Tribunais sem carros para transporte de processos dentro das novas comarcas

Queixa é do vice-procurador-geral da República que lamenta ainda a falta de instalações adequadas e de funcionários.

A nova organização dos tribunais, que arrancou em Setembro passado, obriga ao transporte permanente de processos entre vários serviços da mesma comarca. Contudo, não existem carros para fazer este transporte. Por isso, muitas vezes, esse transporte tem que ser feito com recurso aos transportes públicos ou ao correio. A queixa foi feita pelo vice-procurador-geral da República, Adriano Cunha, este sábado, no encerramento do X Congresso do Ministério Público, em Vilamoura.

À saída, o número dois da hierarquia do Ministério Público explicou ao PÚBLICO o exemplo da Madeira, lembrando que a reforma apostou na concentração de serviços nas sedes de distrito e na especialização de serviços. “Todos os inquéritos da ilha são controlados por juízes de instrução concentrados no Funchal. Por isso, os processos têm necessariamente que andar de um lado para o outro”, afirmou. E acrescentou: “Há comarcas sem carro e outras que têm apenas uma viatura.” O magistrado adiantou que os tribunais estão à espera de dez novos veículos, mas sublinhou que estes não serão suficientes para as necessidades das 23 novas comarcas.
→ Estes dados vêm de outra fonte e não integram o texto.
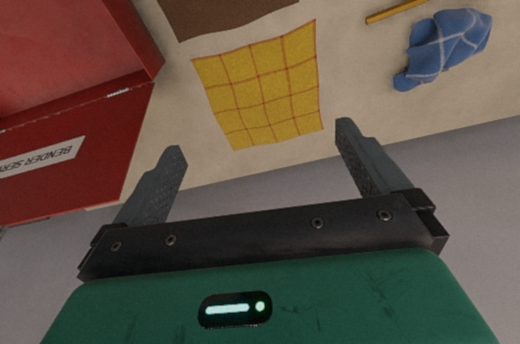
Adriano Cunha lamentou ainda “as carências notórias” ao nível informático e a falta de instalações adequadas. O magistrado recordou que o novo modelo obrigou à centralização de serviços nas sedes de distrito e que muitas instalações não foram adaptadas por falta de verbas. “No distrito de Viseu a grande maioria dos magistrados foi trabalhar para Viseu. Agora está tudo apertadíssimo.”
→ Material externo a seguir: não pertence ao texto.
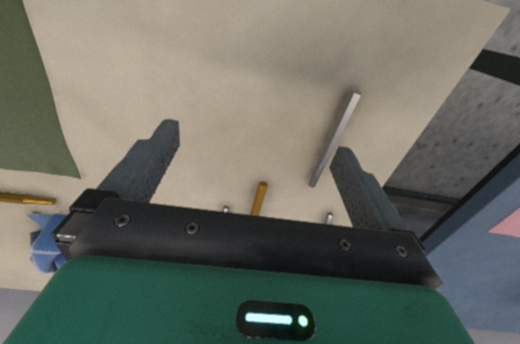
No discurso, o vice-procurador-geral da República reconheceu que a reforma do mapa judiciário era necessária, mas lamentou que o seu “arranque tenha sido prejudicado pela falta do necessário investimento em infra-estruturas logísticas”, como instalações, funcionários, sistemas informáticos e até automóveis. “Nas comarcas não existem coisas tão simples como veículos para transportar pessoas e processos”, disse.

Num tom conciliador, afirmou que o Ministério Público tem assumido “a única atitude que poderia tomar: uma colaboração leal, ainda que construtivamente crítica, na tentativa de obviar as dificuldades e maximizar as virtualidades da reforma”. E justificou: “É isto que lhe é imposto pelo interesse público.” Mesmo assim, acabou por reconhecer que esta magistratura tem encontrado “especiais dificuldades”, porque alguns traços da reforma “se adaptam mal às características de autonomia do Ministério Público” e devido à falta de adaptação do estatuto dos procuradores à nova organização.

Na parte da manhã, coube ao director-executivo do Centro de Estudos Sociais (CES), João Paulo Dias, arrasar a forma como foi lançada a reforma: à pressa, sem meios nem relatórios a fundamentá-la. O investigador lamentou que os cidadãos, os últimos destinatários destas mudanças, não tenham sequer recebido um folheto informativo nas suas caixas do correio, defendendo que tal era “o mínimo” que se impunha face àquela que é considerada a principal reforma na Justiça dos últimos 100 anos. “Os políticos lembram-se dessas ferramentas apenas para distribuir panfletos eleitorais”, criticou.

“O novo mapa foi implementado sem experiências-piloto para detectar e corrigir eventuais problemas”, disse ainda o director-executivo do CES. Problemas “que vieram a ser evidentes, ao nível informático, condições físicas dos edifícios, formação dos profissionais, informação à opinião pública".